2. Similar to the way our root finding algorithm wants all of our unknown variables input as a vector-like quantity, it wants our function to return the left-hand-side solution to each equation in a vector-like set of identical size to our set of variables.
Taking both of these things together, we are now working with a multivariate vector function. It is multivariate because it depends on 4 different independent variables, and it is a vector function because it returns a vector quantity instead of a scalar quantity. It’s easy to do, we just need to understand the two above points, which is what the root finding algorithm needs from us. With that in mind, we’ll construct our system as a multivariate vector function (with a vector argument).
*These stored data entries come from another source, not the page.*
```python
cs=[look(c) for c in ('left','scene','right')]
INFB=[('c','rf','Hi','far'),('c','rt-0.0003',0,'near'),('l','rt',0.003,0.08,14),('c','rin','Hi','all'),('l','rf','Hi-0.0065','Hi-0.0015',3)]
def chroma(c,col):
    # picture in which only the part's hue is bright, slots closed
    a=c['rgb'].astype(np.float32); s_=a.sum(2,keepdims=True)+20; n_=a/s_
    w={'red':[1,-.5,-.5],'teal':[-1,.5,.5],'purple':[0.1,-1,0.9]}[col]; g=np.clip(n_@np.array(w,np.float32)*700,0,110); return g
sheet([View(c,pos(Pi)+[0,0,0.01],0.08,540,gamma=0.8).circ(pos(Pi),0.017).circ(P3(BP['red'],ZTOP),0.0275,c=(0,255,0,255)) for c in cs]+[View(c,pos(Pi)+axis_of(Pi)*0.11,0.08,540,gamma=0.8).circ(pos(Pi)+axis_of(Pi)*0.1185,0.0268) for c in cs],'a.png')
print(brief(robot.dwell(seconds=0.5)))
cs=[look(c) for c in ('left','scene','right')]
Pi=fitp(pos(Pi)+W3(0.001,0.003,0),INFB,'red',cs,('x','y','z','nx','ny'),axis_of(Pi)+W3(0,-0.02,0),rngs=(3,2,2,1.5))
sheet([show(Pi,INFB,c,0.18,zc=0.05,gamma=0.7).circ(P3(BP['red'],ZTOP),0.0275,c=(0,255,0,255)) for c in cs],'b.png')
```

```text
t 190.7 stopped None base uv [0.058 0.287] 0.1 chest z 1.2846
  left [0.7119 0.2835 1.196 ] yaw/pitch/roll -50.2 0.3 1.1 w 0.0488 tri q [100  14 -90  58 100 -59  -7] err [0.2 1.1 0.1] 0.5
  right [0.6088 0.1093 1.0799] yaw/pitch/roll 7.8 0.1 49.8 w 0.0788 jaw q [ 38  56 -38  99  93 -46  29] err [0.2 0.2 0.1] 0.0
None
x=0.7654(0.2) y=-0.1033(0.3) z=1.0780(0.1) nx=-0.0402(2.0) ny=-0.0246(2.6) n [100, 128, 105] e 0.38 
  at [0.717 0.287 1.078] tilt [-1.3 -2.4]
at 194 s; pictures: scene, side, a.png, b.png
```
Python is actually pretty forgiving in terms of whether you provide inputs as lists, arrays, tuples, or a mix thereof, but in general, I prefer to use a consistent type and dimensionality for inputs and outputs:
def F(var): #the name “var” is arbitrary; it is name of local variable that contains w, x, y, and z

#We’ll work with our “vector” argument var

w = var[0] #I like to relabel elements of the vector variable just so I can recognize the equations at a glance
x = var[1]
y = var[2]
z = var[3]

#Now we’ll define our “vector” output; I’ll work with a list, but I usually use arrays since it is Matlab-like

LHS1 = -x**2 + 3*y + 14.75*z – w**4
LHS2 = x**2 – z – 25
LHS3 = np.log(z) – z**2 + 2*x + 3
LHS4 = z + x*w – 74
retval = [LHS1, LHS2, LHS3, LHS4] #i’m using a list, but you can return a tuple or array just as easily.
return retval

Now, if we want to run this function for the same input as last time, we need to provide a vector argument. Again, I’ll use a list since that is mostly what we’ve worked with in the course.
F([1,2,3,4]) #Using a 4-element list because it is consistent with my return structure.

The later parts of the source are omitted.